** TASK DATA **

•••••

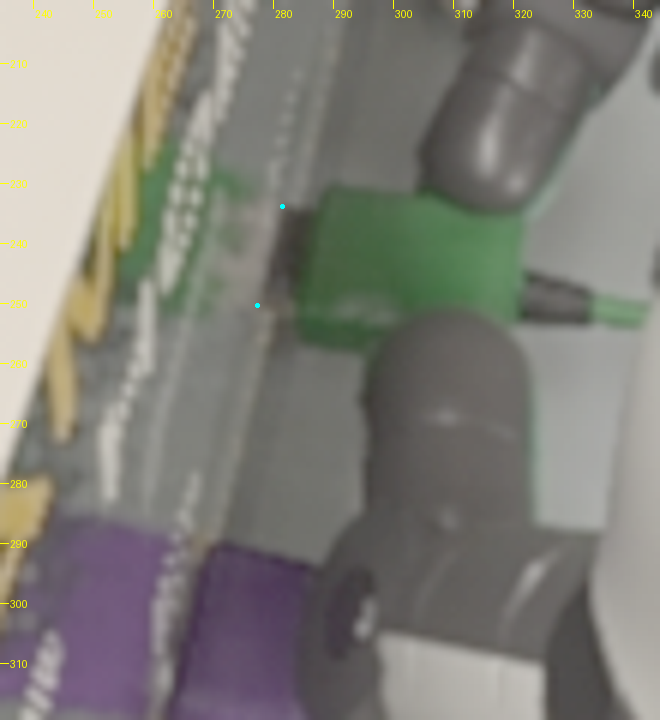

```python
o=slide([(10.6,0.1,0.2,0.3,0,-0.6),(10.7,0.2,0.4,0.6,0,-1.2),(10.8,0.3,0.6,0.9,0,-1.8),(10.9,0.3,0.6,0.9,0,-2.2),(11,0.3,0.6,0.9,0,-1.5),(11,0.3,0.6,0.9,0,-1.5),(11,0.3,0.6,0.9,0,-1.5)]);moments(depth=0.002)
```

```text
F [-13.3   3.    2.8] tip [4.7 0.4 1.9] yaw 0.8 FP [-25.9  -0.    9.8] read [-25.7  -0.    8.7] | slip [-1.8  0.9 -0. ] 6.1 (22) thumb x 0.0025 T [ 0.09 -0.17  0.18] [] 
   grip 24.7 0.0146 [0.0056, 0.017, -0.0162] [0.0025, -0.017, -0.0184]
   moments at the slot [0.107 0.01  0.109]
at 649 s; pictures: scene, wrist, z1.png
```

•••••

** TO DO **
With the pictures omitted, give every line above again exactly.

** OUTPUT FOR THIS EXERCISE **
```python
o=slide([(10.6,0.1,0.2,0.3,0,-0.6),(10.7,0.2,0.4,0.6,0,-1.2),(10.8,0.3,0.6,0.9,0,-1.8),(10.9,0.3,0.6,0.9,0,-2.2),(11,0.3,0.6,0.9,0,-1.5),(11,0.3,0.6,0.9,0,-1.5),(11,0.3,0.6,0.9,0,-1.5)]);moments(depth=0.002)
```

```text
F [-13.3   3.    2.8] tip [4.7 0.4 1.9] yaw 0.8 FP [-25.9  -0.    9.8] read [-25.7  -0.    8.7] | slip [-1.8  0.9 -0. ] 6.1 (22) thumb x 0.0025 T [ 0.09 -0.17  0.18] [] 
   grip 24.7 0.0146 [0.0056, 0.017, -0.0162] [0.0025, -0.017, -0.0184]
   moments at the slot [0.107 0.01  0.109]
at 649 s; pictures: scene, wrist, z1.png
```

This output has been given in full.